El 27 de enero, la Unión Europea y la India anunciaron que habían concluido las negociaciones de su acuerdo de libre comercio durante una cumbre celebrada en Nueva Delhi. En lenguaje coloquial, esto significa que el contenido del acuerdo está cerrado, pero que el tratado aún no se ha finalizado jurídicamente, no se ha firmado formalmente y, sobre todo, aún no ha entrado en vigor: quedan por completar las etapas de «limpieza jurídica» (legal scrubbing), traducción y aprobaciones institucionales antes de su aplicación.
Se trata de una negociación a largo plazo, ya que el asunto no es nuevo. El proyecto se remonta a 2007, año en que comenzaron las conversaciones entre la UE y la India. Hubo una gran tregua entre 2013 y 2022, fecha en la que el contexto geopolítico y económico volvió a ser más favorable para un acercamiento entre ambas partes y se reanudó el proceso.
De acuerdo, pero concretamente, ¿qué implica esto en materia de derechos de aduana? Es evidente que el núcleo del acuerdo se basa en una fuerte reducción de los derechos de aduana por ambas partes. Y esto se lleva a cabo mediante un sistema en dos fases: una reducción masiva de los derechos mediante la supresión inmediata de la gran mayoría de los productos y, a continuación, un desmantelamiento progresivo en los sectores más sensibles.

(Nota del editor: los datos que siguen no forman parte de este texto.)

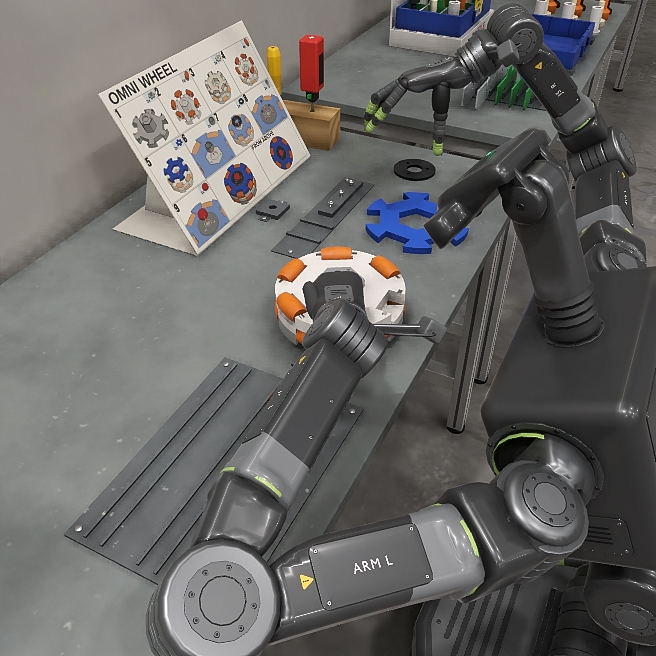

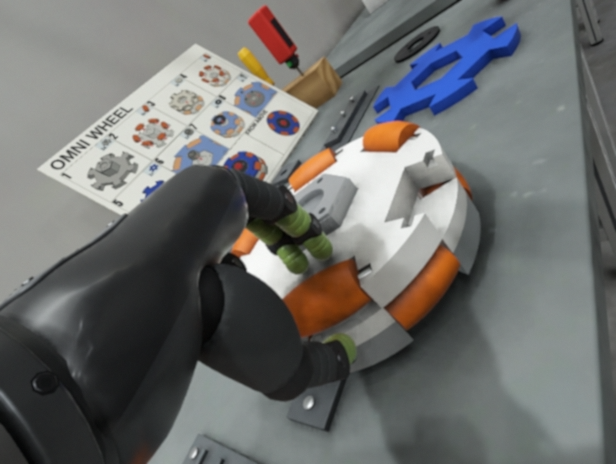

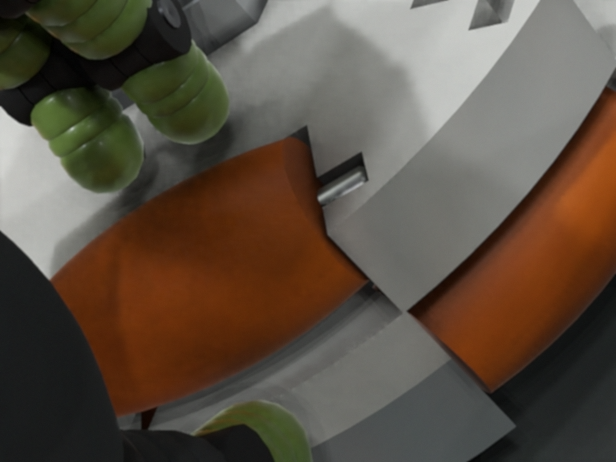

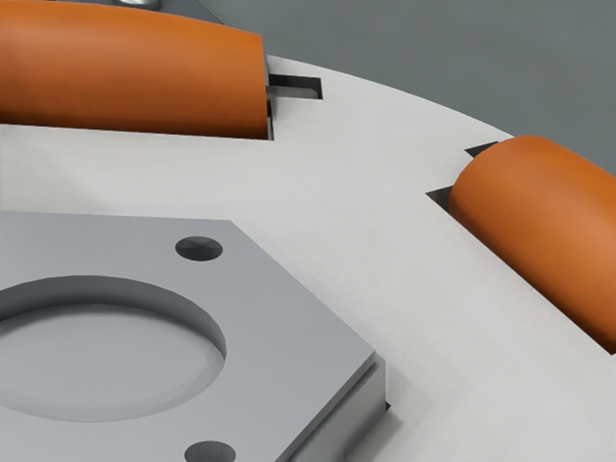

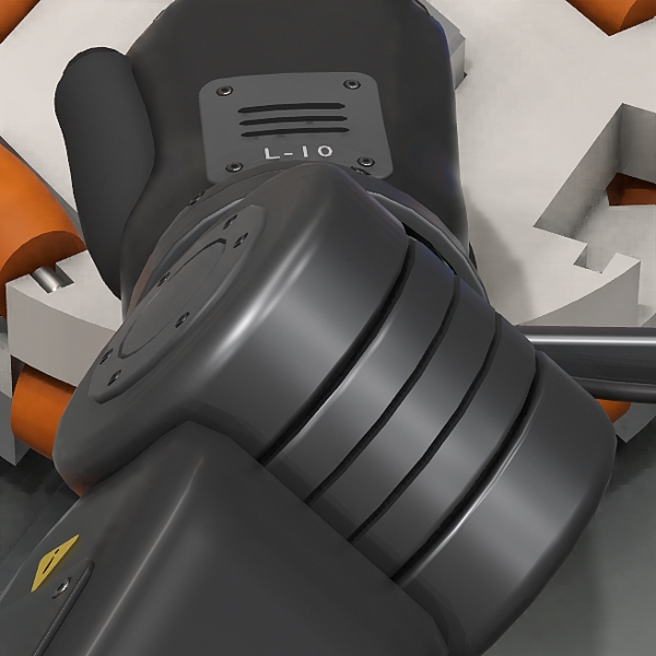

La Comisión indica que la UE eliminará los derechos sobre más del 90 % de las líneas arancelarias (es decir, el 91 % en valor) y que, si se incluyen las liberalizaciones parciales, la cobertura ascendería al 99,3 %. Atención: estas cifras no se presentan como una realidad desde el primer día, sino que la idea es más bien una liberalización con un desmantelamiento progresivo para determinados sectores.
Por parte de la India, este país eliminará los aranceles sobre el 86 % de las líneas arancelarias, lo que representa el 93 % del valor, y, a largo plazo, el 96,6 % con las reducciones parciales.
En otras palabras, la mayoría de los productos comercializados verán desaparecer sus barreras arancelarias, pero no siempre desde el primer día, y lo que hay que tener en cuenta es que no siempre serán nulas.
Para los exportadores europeos, lo que está en juego es importante, ya que los aranceles indios son elevados en muchos sectores industriales. La Comisión destaca que el acuerdo prevé importantes reducciones en sectores como la química, la farmacia, la maquinaria, los dispositivos médicos, la aviónica y la automoción, con reducciones que, en algunos casos, se aplicarán desde la entrada en vigor del acuerdo, y calendarios escalonados que pueden llegar hasta diez años, dependiendo del producto.
El ejemplo del sector automovilístico es bastante elocuente: los aranceles sobre los automóviles, que actualmente pueden alcanzar el 110 %, se reducirían progresivamente hasta el 10 % en el marco de un contingente anual (250 000 vehículos/año), según la Comisión. En la misma línea, los aranceles sobre el vino, que actualmente son del 150 %, pasarán al 75 % cuando entre en vigor el acuerdo y, a largo plazo, al 20 % para la gama premium y al 30 % para la gama media. En el caso de la pasta y el chocolate, el arancel, que puede alcanzar el 50 %, pasará al 0 % a largo plazo.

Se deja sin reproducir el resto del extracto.